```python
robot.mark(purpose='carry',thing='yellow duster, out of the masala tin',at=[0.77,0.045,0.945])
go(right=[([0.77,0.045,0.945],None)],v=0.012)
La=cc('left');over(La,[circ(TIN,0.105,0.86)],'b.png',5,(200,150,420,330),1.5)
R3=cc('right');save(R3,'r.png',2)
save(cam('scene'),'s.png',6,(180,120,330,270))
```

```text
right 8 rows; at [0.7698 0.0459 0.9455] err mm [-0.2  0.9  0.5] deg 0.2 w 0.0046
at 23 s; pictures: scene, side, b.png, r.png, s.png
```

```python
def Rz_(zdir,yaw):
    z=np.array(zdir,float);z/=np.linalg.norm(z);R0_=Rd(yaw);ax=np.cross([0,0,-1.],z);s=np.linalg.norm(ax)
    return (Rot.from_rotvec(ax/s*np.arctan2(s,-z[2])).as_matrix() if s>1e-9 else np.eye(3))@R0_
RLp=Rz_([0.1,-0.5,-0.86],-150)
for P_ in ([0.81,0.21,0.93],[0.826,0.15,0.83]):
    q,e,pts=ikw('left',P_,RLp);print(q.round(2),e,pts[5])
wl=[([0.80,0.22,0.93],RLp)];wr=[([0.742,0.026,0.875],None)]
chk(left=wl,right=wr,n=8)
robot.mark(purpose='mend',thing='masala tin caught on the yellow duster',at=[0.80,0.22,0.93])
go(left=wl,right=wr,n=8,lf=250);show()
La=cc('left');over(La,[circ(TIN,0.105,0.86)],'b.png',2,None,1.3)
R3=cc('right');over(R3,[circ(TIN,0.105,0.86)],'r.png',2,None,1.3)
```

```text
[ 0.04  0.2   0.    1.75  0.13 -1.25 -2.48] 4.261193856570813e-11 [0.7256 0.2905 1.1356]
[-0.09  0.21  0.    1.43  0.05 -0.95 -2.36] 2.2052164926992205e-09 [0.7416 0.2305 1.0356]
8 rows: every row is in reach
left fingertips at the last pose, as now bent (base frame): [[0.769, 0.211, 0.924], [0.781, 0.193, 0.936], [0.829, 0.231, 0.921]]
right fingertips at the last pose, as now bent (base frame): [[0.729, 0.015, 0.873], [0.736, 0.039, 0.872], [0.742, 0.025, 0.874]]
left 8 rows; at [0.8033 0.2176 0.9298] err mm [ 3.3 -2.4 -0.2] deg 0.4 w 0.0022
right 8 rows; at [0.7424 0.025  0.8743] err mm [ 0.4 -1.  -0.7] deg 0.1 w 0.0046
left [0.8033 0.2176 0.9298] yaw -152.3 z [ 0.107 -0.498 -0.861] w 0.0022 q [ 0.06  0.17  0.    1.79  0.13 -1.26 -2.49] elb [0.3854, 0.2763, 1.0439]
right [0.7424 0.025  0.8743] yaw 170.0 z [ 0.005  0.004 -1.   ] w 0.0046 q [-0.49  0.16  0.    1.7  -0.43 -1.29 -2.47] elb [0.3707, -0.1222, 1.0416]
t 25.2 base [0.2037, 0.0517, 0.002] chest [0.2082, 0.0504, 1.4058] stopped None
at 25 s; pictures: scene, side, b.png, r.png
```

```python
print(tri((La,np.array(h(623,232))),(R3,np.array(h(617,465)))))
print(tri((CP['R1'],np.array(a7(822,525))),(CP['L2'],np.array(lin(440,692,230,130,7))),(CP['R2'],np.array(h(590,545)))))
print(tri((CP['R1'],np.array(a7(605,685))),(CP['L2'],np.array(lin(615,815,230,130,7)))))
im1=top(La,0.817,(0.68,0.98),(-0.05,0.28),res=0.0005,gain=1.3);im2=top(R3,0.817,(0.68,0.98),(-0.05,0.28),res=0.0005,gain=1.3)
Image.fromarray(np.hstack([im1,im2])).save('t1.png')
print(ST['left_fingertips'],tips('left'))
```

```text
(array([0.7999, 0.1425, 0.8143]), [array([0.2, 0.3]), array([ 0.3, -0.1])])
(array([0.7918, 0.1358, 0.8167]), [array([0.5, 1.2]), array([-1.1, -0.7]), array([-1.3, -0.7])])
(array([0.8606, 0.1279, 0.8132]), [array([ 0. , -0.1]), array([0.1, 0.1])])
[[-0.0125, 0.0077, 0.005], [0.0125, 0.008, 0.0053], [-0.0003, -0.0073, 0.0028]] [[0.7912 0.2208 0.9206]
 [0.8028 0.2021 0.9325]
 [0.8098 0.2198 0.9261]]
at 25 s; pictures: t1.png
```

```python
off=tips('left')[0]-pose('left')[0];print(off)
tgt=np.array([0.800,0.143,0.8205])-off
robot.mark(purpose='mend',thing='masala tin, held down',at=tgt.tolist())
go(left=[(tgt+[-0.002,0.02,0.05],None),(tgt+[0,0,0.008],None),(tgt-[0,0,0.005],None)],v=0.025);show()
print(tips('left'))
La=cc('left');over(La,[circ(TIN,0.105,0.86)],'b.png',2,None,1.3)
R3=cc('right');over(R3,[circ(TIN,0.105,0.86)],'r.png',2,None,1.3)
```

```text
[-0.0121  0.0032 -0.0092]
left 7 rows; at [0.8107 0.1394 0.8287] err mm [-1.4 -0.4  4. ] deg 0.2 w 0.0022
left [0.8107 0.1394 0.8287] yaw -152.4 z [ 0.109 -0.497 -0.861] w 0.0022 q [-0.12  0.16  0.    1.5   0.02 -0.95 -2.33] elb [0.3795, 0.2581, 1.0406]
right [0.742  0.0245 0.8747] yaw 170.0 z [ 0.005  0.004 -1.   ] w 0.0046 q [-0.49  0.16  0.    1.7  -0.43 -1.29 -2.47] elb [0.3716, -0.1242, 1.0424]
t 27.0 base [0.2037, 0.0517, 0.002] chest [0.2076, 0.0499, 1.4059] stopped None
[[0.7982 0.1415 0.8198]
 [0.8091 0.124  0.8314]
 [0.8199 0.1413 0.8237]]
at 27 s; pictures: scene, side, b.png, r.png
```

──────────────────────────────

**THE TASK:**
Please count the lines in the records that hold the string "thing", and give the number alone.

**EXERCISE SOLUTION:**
3